И я рассказал - красочно, со всеми подробностями - как великий
насмешник и редкий негодяй Давид Бурлюк ради Дня дурака решил
разыграть юного поэта.
Был нанят спившийся актер-трагик. Было немного фосфора, немного
серы, много кокаина. Был, наконец, мальчишка, страшно талантливый,
страшно мнительный, страшно неуверенный в себе. Неимоверно
честолюбивый.
Сознающий свою слабость в сравнении с вершителями дум тех лет... и
одновременно - ощущающий тонким нервом, что они ему в подметки не
годятся, никто они против него и ничто: В обмен на душу мальчишке была
обещана мировая поэтическая слава - в течение семнадцати долгих-долгих
лет. А потом, когда срок истечет:
- Но ведь есть, есть, есть слава! - кричал он, бегая по комнате.-
Ты не можешь этого отрицать! А ты мертвый! И стихи твои мертвые!
Изысканный жираф!
Брабантские манжеты! Царица Содома!
- Я, конечно, не претендую на титул "живее всех живых",- сказал я,
пуская колечко,- но все же некоторым образом:
- Вот именно, что некоторым! Образом! Образом - вдумайся в это!
Образом! Ты навсегда останешься поэтом для недоучившихся гимназистов!
- Пусть так. Но - заметь - гимназистов, а не рабфаковцев. Рабфак.
Американцев приводит в телячий восторг это слово. Однако, Володя, я
зашел не за этим:
- Да. Ты зашел. Я совсем забыл: - он вновь зашарил по карманам. -
Тебе, наверное, деньги нужны: я тут приготовил для фининспектора, но
он может и подождать:
- Деньги?

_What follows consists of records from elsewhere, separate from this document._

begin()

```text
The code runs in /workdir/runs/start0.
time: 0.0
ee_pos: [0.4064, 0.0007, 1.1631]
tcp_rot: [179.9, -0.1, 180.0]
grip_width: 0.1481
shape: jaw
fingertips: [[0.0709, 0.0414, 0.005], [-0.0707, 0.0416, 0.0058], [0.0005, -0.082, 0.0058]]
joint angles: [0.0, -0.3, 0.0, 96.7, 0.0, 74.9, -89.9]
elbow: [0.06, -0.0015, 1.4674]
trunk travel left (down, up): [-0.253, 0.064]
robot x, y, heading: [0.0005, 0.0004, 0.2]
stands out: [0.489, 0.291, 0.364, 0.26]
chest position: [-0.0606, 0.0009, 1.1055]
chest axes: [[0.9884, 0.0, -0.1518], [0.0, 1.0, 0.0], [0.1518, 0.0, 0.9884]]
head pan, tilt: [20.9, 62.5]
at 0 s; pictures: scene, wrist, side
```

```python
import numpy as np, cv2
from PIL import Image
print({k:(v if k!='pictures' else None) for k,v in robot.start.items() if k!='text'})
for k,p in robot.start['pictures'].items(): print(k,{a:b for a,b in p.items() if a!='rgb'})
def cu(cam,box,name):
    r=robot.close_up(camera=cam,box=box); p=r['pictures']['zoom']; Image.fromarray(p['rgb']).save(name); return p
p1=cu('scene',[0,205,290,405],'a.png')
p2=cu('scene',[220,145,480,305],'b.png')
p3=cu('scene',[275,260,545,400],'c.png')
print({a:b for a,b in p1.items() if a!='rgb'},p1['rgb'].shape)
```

Смешно. Нет, повторяю, мне от тебя не нужно ничего.
Просто: я хочу вернуть тебя в поэты.
Я действительно хотел - очень хотел - именно этого. Пять лет я
беспрерывно теребил свое руководство: раз уж Есенина - Есенина! - не
смогли сберечь, раз
Блоку позволили умереть от стыда - то давайте хоть этого,
неразумного, спасем!
И все время встречал не то чтобы непонимание, а - недоумение.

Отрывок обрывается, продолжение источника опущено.